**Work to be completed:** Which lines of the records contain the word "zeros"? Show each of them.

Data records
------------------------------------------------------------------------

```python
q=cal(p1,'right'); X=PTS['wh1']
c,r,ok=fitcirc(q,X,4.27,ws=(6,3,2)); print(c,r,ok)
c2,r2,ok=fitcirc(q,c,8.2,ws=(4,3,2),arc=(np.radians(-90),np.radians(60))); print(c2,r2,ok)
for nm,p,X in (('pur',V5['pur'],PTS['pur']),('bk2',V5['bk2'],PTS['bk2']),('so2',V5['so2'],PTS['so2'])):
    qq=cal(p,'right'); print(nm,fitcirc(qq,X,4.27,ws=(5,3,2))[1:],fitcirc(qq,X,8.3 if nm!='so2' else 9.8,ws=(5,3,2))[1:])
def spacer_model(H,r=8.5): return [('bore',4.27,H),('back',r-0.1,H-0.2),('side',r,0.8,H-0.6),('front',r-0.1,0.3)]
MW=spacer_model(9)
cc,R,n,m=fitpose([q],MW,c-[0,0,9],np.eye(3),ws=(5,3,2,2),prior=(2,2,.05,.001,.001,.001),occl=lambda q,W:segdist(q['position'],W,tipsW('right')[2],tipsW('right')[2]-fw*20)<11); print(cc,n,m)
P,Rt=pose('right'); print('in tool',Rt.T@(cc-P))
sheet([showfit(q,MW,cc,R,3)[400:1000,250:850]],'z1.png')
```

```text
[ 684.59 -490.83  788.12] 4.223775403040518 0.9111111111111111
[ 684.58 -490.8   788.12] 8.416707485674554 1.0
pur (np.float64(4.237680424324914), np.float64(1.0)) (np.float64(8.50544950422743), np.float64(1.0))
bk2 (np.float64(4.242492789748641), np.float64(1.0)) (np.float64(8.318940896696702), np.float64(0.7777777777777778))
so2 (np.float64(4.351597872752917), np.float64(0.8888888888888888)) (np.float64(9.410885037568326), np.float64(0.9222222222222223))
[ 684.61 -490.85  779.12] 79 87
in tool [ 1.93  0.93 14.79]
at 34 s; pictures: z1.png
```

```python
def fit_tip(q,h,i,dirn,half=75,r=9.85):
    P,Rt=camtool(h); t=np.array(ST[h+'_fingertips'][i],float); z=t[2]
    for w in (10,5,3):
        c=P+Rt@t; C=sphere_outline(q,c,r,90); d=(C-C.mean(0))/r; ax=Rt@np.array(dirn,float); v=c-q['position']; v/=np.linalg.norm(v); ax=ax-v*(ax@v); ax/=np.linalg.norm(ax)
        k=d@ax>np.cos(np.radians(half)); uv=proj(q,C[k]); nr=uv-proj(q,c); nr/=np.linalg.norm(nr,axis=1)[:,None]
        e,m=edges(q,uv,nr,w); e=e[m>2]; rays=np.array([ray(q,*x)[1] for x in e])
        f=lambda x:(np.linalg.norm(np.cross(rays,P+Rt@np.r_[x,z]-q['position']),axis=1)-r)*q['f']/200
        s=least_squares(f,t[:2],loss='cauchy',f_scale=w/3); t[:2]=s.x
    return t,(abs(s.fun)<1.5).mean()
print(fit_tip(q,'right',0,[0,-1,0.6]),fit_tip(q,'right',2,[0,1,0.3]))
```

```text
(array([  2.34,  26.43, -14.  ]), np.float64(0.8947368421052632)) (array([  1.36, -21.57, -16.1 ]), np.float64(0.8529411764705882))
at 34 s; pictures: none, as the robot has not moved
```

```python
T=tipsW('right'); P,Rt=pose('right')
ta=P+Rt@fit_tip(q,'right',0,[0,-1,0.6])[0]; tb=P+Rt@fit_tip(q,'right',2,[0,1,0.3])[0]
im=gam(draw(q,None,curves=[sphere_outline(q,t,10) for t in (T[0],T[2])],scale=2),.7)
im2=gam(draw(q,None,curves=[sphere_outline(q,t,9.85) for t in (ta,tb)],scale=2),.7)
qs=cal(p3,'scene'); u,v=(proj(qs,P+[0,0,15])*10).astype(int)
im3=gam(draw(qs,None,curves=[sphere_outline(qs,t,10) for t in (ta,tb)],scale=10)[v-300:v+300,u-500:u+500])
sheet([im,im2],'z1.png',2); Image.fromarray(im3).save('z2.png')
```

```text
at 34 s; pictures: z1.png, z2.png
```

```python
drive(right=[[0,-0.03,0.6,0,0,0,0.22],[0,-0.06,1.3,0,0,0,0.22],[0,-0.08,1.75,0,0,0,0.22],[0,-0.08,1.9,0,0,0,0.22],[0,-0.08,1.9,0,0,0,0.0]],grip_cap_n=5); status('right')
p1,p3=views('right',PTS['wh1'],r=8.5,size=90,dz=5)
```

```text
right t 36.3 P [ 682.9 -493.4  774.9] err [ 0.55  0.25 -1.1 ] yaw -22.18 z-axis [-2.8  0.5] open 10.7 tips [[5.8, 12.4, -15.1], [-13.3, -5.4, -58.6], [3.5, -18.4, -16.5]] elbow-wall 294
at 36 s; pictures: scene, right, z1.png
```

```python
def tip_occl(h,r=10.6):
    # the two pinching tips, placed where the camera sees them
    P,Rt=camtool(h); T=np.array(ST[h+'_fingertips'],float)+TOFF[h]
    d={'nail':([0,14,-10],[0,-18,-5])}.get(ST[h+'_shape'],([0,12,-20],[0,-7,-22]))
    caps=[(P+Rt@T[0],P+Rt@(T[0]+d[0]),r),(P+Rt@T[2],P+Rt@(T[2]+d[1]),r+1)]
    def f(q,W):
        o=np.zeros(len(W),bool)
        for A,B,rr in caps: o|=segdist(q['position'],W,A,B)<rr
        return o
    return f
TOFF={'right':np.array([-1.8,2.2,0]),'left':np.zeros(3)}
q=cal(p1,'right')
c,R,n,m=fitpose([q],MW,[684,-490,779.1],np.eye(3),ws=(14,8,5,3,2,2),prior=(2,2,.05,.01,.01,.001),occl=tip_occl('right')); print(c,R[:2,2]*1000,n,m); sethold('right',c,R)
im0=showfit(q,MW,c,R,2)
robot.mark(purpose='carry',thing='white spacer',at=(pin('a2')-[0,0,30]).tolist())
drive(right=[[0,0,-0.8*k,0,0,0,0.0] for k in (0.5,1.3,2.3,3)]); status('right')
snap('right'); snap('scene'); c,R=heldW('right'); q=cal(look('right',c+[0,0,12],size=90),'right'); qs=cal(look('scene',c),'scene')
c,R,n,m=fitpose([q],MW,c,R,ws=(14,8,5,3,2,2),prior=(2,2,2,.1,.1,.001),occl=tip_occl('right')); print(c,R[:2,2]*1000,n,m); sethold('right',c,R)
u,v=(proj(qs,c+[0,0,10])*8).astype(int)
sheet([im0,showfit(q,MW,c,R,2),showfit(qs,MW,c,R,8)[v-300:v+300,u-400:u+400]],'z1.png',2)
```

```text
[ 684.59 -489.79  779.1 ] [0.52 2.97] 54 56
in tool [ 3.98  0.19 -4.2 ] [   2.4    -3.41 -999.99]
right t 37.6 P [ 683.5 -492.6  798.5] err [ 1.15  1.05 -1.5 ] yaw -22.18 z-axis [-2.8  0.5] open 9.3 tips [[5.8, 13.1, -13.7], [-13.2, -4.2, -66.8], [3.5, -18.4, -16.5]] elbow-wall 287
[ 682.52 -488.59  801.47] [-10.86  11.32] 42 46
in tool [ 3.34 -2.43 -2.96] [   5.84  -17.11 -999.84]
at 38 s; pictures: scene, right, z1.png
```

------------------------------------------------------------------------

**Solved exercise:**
        o=np.zeros(len(W),bool)
TOFF={'right':np.array([-1.8,2.2,0]),'left':np.zeros(3)}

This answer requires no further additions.